Oh, Peter.  So many things - where to begin?

The most basic fact is that every natural number can be written as a
product of primes in a unique way.  This fact is referred to as the
fundamental theorem of arithmetic.

The greatest unsolved problem in mathematics, the Riemann hypothesis,
can be understood as a statement about the distribution of prime
numbers.  Why is it the greatest unsolved problem?  Because so many
other problems are equivalent or related to it in some way, from a great

many branches of mathematics.  One of my favorite facts about primes is
that

Zeta(s) = Sum (n=1,inf) n^(-s) is = Prod (p prime) 1/(1- p^(-s))

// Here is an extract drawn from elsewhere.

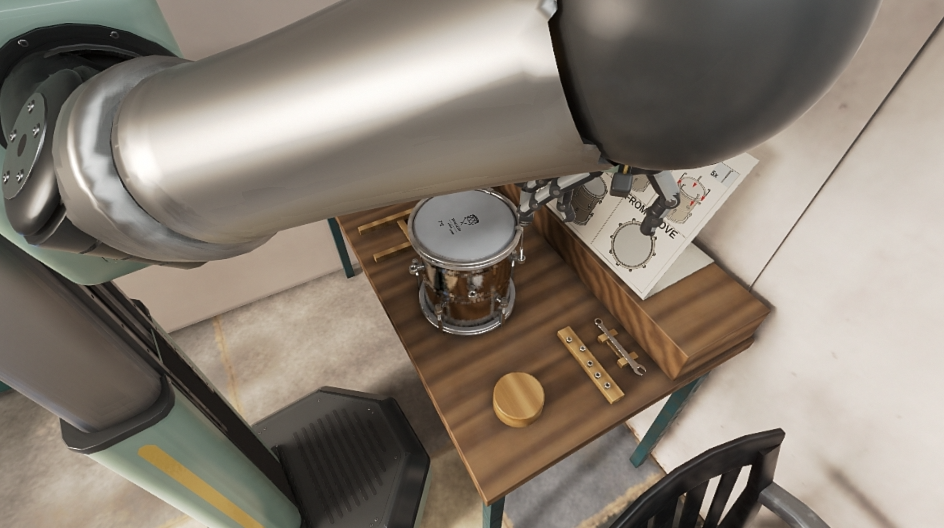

in other words - an infinite sum over all natural numbers is = to an
infinite product over all the primes.

But there are so many really simple things that are special about the
primes.  For example, the Goldbach conjecture: any even number can be
written as the sum of two primes.  So simple, yet unproven.  Another
unproven fact: there are an infinite number of prime twins: ie
consecutive odd primes.  That is mildly surprising since primes become
less common (tend to be spaced further apart) as they get bigger.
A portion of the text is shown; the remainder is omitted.